Add LEM Proxy operations (property updates, signing)
Add operations the facade doesn’t cover
Build towards the full API surface xRED needs

6. Open Questions

Does AutoLab / LabEx have plans to centralise their Signals integration independently?
Would the LEM team grant xRED a dedicated MuleSoft client with higher rate limits if we demonstrate caching reduces the call volume?
Should this service also handle the External Data Source path (Lookups → internal systems), or only the outbound Signals API path?
Is the 300 calls/hour MuleSoft limit per client application or per client certificate? If per-app, a new xRED client could get its own budget.
What is the timeline for DataRiver’s planned expansion (cache, data lake, event streams)? If it’s imminent, building our own cache may be redundant.

7. Recommendation

Option A (thin API wrapper) or Option D (hybrid with custom client) depending on appetite for development effort.
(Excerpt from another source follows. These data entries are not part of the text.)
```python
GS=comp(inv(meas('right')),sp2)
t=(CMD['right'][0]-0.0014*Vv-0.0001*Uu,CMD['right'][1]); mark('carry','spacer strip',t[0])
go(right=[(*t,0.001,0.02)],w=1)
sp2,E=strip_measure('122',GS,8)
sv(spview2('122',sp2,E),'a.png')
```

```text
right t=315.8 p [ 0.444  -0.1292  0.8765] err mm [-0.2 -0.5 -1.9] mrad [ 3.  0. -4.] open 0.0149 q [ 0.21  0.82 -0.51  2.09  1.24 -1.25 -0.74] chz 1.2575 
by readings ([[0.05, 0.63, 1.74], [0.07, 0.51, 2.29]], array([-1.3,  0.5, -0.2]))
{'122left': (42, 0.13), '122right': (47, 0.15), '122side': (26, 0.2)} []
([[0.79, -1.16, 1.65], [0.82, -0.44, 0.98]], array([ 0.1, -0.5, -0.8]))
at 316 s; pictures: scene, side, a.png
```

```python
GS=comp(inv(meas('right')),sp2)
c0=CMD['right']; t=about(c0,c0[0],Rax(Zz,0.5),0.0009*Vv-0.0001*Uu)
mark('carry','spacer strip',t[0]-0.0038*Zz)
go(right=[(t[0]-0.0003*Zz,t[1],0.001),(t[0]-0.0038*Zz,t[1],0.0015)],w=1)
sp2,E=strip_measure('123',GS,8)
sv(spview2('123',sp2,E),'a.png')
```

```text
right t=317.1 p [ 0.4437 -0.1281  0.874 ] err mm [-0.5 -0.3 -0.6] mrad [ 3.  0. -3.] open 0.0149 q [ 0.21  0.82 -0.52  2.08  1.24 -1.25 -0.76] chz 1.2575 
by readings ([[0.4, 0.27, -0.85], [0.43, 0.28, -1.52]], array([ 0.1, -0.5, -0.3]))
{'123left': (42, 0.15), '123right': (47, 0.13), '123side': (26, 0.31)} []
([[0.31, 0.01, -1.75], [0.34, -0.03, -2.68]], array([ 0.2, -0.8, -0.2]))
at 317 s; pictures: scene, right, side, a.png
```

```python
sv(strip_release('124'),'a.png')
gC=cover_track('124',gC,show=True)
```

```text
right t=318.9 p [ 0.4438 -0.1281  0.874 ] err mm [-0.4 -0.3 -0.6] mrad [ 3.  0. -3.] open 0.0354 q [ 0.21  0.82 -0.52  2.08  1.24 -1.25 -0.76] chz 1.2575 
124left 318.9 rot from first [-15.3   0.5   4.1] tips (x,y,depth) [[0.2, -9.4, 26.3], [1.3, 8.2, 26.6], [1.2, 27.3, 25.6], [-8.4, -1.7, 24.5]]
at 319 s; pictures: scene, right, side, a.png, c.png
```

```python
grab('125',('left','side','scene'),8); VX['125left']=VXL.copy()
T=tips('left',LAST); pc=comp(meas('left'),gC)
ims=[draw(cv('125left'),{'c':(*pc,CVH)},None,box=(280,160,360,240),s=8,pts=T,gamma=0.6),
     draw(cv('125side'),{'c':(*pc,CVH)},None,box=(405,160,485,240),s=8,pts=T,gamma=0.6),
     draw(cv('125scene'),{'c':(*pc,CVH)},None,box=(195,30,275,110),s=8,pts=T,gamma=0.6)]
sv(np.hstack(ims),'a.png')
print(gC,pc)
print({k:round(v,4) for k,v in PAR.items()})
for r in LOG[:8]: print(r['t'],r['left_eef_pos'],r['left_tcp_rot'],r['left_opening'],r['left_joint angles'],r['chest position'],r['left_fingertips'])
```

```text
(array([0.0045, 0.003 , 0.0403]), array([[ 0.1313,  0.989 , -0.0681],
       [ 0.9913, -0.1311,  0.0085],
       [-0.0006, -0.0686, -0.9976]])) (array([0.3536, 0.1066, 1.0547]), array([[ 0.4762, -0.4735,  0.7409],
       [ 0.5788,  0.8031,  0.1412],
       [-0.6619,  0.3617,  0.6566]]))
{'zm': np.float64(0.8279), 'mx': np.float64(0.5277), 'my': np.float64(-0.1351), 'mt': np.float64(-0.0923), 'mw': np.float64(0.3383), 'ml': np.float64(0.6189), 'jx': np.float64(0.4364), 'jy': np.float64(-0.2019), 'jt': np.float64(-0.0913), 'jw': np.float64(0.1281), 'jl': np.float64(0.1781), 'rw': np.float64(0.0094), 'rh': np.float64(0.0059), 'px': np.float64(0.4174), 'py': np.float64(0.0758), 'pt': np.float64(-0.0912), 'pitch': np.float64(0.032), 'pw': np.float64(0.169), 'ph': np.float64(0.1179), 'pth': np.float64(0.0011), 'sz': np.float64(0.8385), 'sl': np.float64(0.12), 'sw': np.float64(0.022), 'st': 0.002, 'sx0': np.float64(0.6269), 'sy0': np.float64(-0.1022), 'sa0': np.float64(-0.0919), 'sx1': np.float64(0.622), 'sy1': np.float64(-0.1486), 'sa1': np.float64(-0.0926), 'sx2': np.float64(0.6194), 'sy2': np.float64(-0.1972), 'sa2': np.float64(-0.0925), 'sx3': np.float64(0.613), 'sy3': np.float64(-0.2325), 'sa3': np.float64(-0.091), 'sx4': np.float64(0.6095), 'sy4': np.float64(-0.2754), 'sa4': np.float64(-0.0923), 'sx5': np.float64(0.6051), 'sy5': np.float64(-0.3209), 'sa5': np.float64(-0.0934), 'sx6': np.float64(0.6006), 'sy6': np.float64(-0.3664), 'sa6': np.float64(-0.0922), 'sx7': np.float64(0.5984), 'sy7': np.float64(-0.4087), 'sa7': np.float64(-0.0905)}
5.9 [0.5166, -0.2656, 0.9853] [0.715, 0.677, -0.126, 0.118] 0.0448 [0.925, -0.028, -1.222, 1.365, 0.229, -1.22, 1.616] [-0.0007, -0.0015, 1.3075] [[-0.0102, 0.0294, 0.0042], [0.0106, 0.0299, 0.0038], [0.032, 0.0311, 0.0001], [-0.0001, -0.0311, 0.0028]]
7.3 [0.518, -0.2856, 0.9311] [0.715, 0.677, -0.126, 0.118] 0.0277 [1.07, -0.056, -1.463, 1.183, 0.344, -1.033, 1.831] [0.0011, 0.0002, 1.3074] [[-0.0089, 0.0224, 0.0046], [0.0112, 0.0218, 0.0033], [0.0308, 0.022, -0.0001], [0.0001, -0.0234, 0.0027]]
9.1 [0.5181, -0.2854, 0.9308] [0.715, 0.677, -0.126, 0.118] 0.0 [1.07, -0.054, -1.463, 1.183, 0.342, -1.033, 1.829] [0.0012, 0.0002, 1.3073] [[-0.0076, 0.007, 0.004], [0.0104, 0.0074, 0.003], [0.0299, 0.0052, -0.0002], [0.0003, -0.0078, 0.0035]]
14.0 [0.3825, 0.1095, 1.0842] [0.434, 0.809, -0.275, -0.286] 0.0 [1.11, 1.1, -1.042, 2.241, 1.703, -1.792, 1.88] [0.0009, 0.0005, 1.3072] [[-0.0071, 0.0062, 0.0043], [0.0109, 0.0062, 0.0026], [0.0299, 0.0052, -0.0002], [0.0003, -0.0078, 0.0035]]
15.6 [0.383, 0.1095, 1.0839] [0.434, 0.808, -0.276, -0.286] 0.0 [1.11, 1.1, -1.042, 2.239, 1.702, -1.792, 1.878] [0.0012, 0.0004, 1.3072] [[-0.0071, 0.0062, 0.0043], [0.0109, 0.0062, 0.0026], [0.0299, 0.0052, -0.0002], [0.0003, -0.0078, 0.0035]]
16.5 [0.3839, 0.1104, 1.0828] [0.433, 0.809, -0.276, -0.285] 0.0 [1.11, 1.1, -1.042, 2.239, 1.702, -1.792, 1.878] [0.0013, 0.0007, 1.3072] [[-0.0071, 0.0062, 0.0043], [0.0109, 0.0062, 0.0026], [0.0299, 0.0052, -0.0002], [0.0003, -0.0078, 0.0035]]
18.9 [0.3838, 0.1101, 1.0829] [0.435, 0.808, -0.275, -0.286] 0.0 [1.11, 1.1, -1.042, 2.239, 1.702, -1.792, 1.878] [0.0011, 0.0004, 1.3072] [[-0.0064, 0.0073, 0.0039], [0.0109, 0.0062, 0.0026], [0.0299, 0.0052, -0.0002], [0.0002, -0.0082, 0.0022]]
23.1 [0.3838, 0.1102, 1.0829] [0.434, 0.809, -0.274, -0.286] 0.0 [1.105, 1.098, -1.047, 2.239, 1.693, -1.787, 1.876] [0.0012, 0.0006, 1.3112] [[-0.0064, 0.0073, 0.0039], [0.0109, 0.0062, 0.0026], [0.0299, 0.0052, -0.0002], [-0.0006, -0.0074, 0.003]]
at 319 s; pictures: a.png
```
The key wins are:

Credential control — MuleSoft certs in xRED’s Vault, self-service rotation
Centralised caching — one cache serving all consumers, protecting the rate limit
Clean API surface — consumers don’t deal with MuleSoft auth or SDK quirks
Environment management — xRED controls the mapping, not AutoLab

Start with Option A using the existing SDK internally (least effort), migrate to Option D (custom client) if the SDK’s limitations (Pydantic v1, awkward names) become blocking.